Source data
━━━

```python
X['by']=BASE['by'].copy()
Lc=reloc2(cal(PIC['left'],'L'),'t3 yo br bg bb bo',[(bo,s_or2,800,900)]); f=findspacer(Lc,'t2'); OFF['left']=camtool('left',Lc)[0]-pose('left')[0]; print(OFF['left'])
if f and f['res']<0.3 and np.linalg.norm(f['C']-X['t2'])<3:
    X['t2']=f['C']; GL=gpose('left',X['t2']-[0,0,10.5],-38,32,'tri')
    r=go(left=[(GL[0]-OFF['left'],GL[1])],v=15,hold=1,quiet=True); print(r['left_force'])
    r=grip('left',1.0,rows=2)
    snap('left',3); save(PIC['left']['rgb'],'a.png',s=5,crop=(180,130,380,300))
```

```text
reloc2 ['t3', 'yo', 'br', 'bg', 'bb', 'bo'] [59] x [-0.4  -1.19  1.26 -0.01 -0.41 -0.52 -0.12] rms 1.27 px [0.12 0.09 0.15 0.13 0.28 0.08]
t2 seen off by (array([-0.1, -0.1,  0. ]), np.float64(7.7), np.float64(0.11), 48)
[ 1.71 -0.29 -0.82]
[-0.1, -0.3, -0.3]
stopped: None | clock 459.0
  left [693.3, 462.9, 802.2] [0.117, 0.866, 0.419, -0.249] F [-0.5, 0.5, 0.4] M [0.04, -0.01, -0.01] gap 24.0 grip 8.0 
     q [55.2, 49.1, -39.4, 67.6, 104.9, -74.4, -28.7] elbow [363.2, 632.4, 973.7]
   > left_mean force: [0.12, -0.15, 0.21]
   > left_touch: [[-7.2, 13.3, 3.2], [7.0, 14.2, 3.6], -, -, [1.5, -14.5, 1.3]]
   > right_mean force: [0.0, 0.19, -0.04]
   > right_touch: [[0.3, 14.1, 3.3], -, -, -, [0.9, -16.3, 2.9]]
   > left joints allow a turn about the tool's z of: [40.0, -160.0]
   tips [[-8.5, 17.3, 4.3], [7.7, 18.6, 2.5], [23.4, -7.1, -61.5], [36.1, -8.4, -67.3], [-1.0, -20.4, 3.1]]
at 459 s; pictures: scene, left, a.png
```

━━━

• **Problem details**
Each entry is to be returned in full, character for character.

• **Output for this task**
```python
X['by']=BASE['by'].copy()
Lc=reloc2(cal(PIC['left'],'L'),'t3 yo br bg bb bo',[(bo,s_or2,800,900)]); f=findspacer(Lc,'t2'); OFF['left']=camtool('left',Lc)[0]-pose('left')[0]; print(OFF['left'])
if f and f['res']<0.3 and np.linalg.norm(f['C']-X['t2'])<3:
    X['t2']=f['C']; GL=gpose('left',X['t2']-[0,0,10.5],-38,32,'tri')
    r=go(left=[(GL[0]-OFF['left'],GL[1])],v=15,hold=1,quiet=True); print(r['left_force'])
    r=grip('left',1.0,rows=2)
    snap('left',3); save(PIC['left']['rgb'],'a.png',s=5,crop=(180,130,380,300))
```

```text
reloc2 ['t3', 'yo', 'br', 'bg', 'bb', 'bo'] [59] x [-0.4  -1.19  1.26 -0.01 -0.41 -0.52 -0.12] rms 1.27 px [0.12 0.09 0.15 0.13 0.28 0.08]
t2 seen off by (array([-0.1, -0.1,  0. ]), np.float64(7.7), np.float64(0.11), 48)
[ 1.71 -0.29 -0.82]
[-0.1, -0.3, -0.3]
stopped: None | clock 459.0
  left [693.3, 462.9, 802.2] [0.117, 0.866, 0.419, -0.249] F [-0.5, 0.5, 0.4] M [0.04, -0.01, -0.01] gap 24.0 grip 8.0 
     q [55.2, 49.1, -39.4, 67.6, 104.9, -74.4, -28.7] elbow [363.2, 632.4, 973.7]
   > left_mean force: [0.12, -0.15, 0.21]
   > left_touch: [[-7.2, 13.3, 3.2], [7.0, 14.2, 3.6], -, -, [1.5, -14.5, 1.3]]
   > right_mean force: [0.0, 0.19, -0.04]
   > right_touch: [[0.3, 14.1, 3.3], -, -, -, [0.9, -16.3, 2.9]]
   > left joints allow a turn about the tool's z of: [40.0, -160.0]
   tips [[-8.5, 17.3, 4.3], [7.7, 18.6, 2.5], [23.4, -7.1, -61.5], [36.1, -8.4, -67.3], [-1.0, -20.4, 3.1]]
at 459 s; pictures: scene, left, a.png
```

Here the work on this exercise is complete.